The balance of power in Congress may have much more of an effect on issues that matter to investors, such as tax policy, tariffs, the federal debt ceiling and foreign relations.

Consider the mythical investor who put $10,000 into the S&P 500 at the beginning of 1948 and did not care who was in the White House. If that investor kept their money in the market, that initial investment would grow to nearly $38 million! Had they invested the $10,000 with Republicans in office only, it would have grown into $310,000, and with Democrats in office only, the total would be $1.2 million.

Stay focused on the long-term goals and the bigger financial picture.

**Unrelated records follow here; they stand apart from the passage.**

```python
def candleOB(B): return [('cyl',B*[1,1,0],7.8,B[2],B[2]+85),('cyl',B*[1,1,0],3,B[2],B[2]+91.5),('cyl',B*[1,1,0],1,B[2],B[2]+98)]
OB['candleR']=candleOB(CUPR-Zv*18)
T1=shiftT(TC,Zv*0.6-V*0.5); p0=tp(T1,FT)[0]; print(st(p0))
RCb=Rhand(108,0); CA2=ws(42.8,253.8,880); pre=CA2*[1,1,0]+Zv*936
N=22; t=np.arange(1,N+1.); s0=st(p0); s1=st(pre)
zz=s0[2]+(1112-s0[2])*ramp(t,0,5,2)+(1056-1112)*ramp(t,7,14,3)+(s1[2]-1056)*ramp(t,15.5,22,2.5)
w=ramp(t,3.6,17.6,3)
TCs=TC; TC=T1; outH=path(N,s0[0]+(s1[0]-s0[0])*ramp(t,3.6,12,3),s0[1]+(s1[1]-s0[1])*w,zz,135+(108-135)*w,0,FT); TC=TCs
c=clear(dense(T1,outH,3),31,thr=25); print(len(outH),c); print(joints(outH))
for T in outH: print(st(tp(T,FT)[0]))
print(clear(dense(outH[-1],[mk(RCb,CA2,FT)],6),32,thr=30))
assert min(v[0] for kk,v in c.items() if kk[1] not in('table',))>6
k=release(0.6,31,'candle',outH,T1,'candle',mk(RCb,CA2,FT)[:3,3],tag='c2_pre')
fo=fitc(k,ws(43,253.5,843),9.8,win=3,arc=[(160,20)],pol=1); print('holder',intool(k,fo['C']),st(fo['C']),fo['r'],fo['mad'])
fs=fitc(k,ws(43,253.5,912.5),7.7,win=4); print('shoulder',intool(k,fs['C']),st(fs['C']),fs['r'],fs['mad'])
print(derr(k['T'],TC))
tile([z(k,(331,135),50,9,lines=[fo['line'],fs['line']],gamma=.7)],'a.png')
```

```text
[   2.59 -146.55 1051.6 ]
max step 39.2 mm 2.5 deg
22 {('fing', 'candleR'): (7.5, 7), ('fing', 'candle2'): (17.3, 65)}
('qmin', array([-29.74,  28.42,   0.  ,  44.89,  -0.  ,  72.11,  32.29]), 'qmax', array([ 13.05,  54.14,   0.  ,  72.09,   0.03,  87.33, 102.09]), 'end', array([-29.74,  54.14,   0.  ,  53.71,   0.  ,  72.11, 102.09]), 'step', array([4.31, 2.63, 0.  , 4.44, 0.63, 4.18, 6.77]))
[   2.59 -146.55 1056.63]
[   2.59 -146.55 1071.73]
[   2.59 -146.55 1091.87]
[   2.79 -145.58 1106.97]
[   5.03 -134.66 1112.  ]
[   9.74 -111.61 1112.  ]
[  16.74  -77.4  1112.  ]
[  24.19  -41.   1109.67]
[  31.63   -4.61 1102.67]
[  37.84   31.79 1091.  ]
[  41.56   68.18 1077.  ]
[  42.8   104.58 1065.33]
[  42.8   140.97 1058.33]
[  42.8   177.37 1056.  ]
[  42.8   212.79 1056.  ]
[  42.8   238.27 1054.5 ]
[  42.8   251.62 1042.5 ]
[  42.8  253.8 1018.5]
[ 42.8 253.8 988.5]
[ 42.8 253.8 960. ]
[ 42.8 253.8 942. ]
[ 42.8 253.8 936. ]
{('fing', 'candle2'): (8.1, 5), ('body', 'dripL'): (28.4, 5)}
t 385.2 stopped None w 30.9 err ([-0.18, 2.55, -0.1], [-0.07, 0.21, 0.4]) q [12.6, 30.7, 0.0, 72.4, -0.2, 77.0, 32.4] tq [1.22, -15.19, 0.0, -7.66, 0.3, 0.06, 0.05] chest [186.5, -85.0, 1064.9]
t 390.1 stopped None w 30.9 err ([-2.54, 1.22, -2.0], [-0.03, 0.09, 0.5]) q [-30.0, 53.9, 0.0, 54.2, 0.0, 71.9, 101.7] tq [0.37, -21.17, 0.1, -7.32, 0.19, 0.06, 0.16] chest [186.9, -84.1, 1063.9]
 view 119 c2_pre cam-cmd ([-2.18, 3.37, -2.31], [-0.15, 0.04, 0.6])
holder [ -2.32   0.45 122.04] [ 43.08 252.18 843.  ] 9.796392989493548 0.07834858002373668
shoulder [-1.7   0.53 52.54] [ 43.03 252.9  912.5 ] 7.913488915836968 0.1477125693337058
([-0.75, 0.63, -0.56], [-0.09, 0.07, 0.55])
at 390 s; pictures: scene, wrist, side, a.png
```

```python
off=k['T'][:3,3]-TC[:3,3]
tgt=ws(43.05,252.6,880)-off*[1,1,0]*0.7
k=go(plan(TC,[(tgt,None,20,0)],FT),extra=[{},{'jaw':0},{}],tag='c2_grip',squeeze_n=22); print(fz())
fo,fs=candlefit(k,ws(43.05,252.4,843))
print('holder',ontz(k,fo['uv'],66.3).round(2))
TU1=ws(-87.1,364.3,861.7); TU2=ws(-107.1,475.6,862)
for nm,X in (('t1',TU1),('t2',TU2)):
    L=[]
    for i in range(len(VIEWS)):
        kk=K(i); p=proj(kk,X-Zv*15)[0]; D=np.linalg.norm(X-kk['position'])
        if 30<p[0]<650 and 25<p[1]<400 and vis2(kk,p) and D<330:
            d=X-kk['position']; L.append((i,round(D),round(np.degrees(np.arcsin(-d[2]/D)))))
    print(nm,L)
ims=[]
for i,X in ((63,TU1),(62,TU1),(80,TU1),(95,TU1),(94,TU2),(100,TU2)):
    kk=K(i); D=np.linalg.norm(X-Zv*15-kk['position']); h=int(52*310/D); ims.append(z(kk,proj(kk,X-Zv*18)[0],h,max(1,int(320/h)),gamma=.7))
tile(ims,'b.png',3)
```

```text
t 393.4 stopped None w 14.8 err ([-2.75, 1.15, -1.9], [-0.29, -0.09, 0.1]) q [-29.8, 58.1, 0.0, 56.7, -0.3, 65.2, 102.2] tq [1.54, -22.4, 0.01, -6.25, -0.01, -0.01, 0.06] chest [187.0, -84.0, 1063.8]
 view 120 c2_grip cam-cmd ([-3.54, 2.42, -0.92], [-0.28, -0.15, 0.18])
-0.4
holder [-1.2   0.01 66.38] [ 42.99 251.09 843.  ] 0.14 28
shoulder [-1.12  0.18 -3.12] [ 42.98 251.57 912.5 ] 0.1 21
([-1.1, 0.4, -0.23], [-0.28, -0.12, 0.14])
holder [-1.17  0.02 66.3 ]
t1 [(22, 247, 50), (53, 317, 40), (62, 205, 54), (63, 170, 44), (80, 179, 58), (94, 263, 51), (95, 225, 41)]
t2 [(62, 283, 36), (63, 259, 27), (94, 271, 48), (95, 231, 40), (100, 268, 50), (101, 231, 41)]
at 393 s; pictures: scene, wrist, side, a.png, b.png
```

Time IN the Market Matters

Chart showing returns on a $10,000 investment under one or both parties in power.
Source: Schwab Center for Financial Research with data provided by Morningstar Inc. The above chart shows what a hypothetical portfolio value would be if an investor invested $10,000 in a portfolio that tracks the Ibbotson U.S. Large Stock Index on 1/1/1948 under three scenarios. The first two scenarios would occur if the investor only invested when one particular party was president. The third scenario is what would happen if an investor stayed invested throughout the entire period. Returns include reinvestment of dividends and interest. The example is hypothetical and provided for illustrative purposes only. It is not intended to represent a specific investment product. Indexes are unmanaged, do not incur management fees, costs and expenses and cannot be invested in directly. Past performance is no guarantee of future results.

The CD Wealth Formula

We help our clients reach and maintain financial stability by following a specific plan, catered to each client. 

Our focus remains on long-term investing with a strategic allocation while maintaining a tactical approach. Our decisions to make changes are calculated and well thought out, looking at where we see the economy is heading. We are not guessing or market timing. We are anticipating and moving to those areas of strength in the economy — and in the stock market. 

We will continue to focus on the fact that what really matters right now is time in the market, not out of the market. That means staying the course and continuing to invest, even when the markets dip, to take advantage of potential market upturns. We continue to adhere to the tried-and-true disciplines of diversification, periodic rebalancing and looking forward, while not making investment decisions based on where we have been.

It is important to focus on the long-term goal, not on one specific data point or indicator. Long-term fundamentals are what matter. In markets and moments like these, it is essential to stick to the financial plan. Investing is about following a disciplined process over time.